My opinion is, being idealistic to the point of “Should the pet food company or pet supply company be found later not to be the cause, they should count their blessings and feel good…” is stretching it pretty far. There has to be fair consideration for facts and unsubstantiated claims. As she states correctly, the damage of unsubstantiated claims can be serious. so serious that it can ruin especially a small business. The business which typically does not have a recall problem and does not import ingredients from China, the business which does very often everything right. So I’d say we should not expect them to capitulate because we as pet owners feel sorry about ourselves based on an unsubstantiated claim. Another good example would be the current stories surrounding DogsWell. (FDA and DogsWell Breathies Chicken Treats for Dogs: More pro’s and con’s of information sharing on the Internet) Now should we expect DogsWell to cave in and just in order to be on the safe side recall or stop selling its products concerned in the case? Because of a mistake made by the FDA? And with regards to whether pet owners will remember who was naughty or nice, it is a fact that mass marketed pet foods still are being sold without too many losses since 2007. Despite the fact that they continue to show up on recall lists. The smaller brands are loosing business because they are more costly. Pet owners, like we all do, unfortunately forget too fast. Like the fact that the smaller brand is the good one. For their very own, possibly economical reasons they revert back to buying the bad guys’ products, the ones who are famous for a lot of reasons, except a good one. Therefore this argument does not count.

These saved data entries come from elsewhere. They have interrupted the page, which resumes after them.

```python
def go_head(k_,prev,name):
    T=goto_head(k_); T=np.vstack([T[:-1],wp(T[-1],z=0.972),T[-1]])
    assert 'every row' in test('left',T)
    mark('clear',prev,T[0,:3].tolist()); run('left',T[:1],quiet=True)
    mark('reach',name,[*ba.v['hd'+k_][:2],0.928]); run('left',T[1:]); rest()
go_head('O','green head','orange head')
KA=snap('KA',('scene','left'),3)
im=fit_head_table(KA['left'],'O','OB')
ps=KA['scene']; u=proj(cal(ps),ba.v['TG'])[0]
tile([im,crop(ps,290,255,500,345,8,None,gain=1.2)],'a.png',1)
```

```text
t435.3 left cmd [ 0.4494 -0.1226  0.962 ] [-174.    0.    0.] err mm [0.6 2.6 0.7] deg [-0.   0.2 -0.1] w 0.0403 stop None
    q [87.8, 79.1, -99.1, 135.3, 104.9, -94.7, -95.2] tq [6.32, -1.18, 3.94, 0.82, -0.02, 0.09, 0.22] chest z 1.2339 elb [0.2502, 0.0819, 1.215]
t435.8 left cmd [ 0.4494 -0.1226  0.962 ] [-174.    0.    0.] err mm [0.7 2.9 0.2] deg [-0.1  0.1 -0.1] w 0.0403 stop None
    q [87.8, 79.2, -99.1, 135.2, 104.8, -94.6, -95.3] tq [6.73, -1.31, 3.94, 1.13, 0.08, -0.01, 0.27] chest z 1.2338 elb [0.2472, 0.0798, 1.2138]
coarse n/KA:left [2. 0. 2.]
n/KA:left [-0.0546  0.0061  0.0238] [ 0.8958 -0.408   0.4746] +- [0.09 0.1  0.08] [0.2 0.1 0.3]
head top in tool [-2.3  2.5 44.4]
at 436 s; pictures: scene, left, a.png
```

Here is an idea: How about sticking to the truth and nothing but the truth? That would really go a long way with and for everybody, regardless whether they make pet food, control pet food, sell pet food, buy pet food or, most important are our pets and eat pet food.
Another subject to the discussion was the question if the Australian government should get more involved by overseeing and stricter regulating the pet food industry which currently is pretty much self regulated. In the broadcast everybody felt more federal involvement is in order. I for my part say let’s look at our situation here in the US. We do have a FDA. We have AAFCO. We also had a disaster in 2007. Despite these organizations. Therefore, if structured in any shape or form like the current ones, I don’t see a lot of benefits coming out of it. The basic idea was a great one. Maybe the Australian government takes a good look as to what needs to be done to make such institutions effective and useful in a more realistic manner. And then our people could get together with their people and figure out how to do it right.